A pesar de las múltiples medidas de salud pública adoptadas, existe una necesidad urgente de contar con terapias farmacológicas para tratar a los pacientes infectados, reducir al mínimo la mortalidad y, de manera óptima, disminuir la excreción del virus y su posterior transmisión.

Un candidato potencial

En algunas personas, la infección coronavírica provoca el síndrome de dificultad respiratoria aguda (SDRA), un estado clínico que además de ser difícil de manejar, representa la principal causa de muerte en pacientes con COVID-19.

El tratamiento de los pacientes hospitalizados requiere de una mejora en la depuración viral, así como la restricción de la respuesta inflamatoria, lo que tendría el potencial de reducir la mortalidad y las admisiones en las unidades de cuidados intensivos.

Los resultados del estudio sugieren que el medicamento baricitinib puede reducir la inflamación y la carga viral en pacientes con COVID-19 en estado crítico.

En este contexto, un estudio dirigido por investigadores del Instituto Karolinska en Suecia encontró que un medicamento contra la artritis reumatoide, llamado baricitinib, podría potencialmente reutilizarse para tratar pacientes con COVID-19.

El baricitinib es un medicamento que actúa como un inhibidor de la janus quinasa, un tipo de enzima que actúa como un interruptor de “encendido” o “apagado” en muchas funciones celulares. El fármaco funciona al interferir con los procesos inflamatorios del sistema inmune y ha sido visto como un candidato potencial para el tratamiento de COVID-19.

Estrategia terapéutica

Para el estudio, los investigadores utilizaron algoritmos de inteligencia artificial para identificar medicamentos existentes capaces de bloquear tanto la inflamación como la infectividad. El fármaco baricitinib se identificó como un candidato prometedor para el tratamiento de COVID-19, debido a su capacidad previamente demostrada para inhibir tanto la actividad de las citoquinas como la propagación viral.

En diferentes pruebas de laboratorio, los investigadores demostraron que el medicamento inhibía la señalización de las citoquinas, proteínas del sistema inmunitario que se sabe reaccionan de forma exagerada y provocan inflamación en casos graves de infección por COVID-19.
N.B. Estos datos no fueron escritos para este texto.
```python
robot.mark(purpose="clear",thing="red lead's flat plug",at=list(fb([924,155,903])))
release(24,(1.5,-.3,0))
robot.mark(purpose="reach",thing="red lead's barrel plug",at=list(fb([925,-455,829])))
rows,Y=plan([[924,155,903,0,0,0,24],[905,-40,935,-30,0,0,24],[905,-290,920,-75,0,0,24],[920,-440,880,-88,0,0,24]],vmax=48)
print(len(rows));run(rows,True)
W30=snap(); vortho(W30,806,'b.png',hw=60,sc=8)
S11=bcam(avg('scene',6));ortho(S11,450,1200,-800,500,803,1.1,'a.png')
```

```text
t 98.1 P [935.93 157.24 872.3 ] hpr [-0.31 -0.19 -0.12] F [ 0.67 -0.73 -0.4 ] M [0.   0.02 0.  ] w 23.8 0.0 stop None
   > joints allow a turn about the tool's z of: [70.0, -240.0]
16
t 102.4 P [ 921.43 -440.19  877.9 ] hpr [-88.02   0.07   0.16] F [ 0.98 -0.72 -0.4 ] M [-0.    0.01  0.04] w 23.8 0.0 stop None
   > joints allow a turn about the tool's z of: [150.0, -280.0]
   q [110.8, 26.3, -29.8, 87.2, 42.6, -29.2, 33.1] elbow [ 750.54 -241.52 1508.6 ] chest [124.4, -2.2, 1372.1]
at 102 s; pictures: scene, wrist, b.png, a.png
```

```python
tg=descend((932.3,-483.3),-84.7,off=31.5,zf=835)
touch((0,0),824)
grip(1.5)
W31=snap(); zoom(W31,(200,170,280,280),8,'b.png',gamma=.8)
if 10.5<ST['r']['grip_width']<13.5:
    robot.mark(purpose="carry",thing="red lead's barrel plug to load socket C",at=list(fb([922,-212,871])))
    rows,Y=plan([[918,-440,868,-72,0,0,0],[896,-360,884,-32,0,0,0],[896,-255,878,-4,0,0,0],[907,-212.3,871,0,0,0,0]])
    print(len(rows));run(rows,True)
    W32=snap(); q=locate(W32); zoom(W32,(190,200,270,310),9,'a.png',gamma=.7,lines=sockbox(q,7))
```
A pesar de las múltiples medidas de salud pública adoptadas, existe una necesidad urgente de contar con terapias farmacológicas para tratar a los pacientes infectados con el coronavirus.

El fármaco también ayudó a reducir la carga viral de SARS-CoV-2, así como el nivel de interleucina-6 (IL-6), un predictor de mortalidad por síndrome de dificultad respiratoria aguda asociado con la enfermedad coronavírica.

Además de las pruebas de laboratorio, el equipo realizó un pequeño estudio piloto de tres hombres y una mujer con neumonía bilateral COVID-19 en Milán, Italia. Después de 10 a 12 días de tratamiento con el medicamento baricitinib, los cuatro pacientes mostraron mejoras en los signos y síntomas como tos, fiebre y reducciones en la carga viral y los niveles plasmáticos de IL-6.

En conjunto, explican los autores del estudio, estos datos sugieren que el medicamento baricitinib puede reducir la inflamación y la carga viral en pacientes con el síndrome de dificultad respiratoria aguda, lo que potencialmente podría fundamentar una estrategia terapéutica para COVID-19.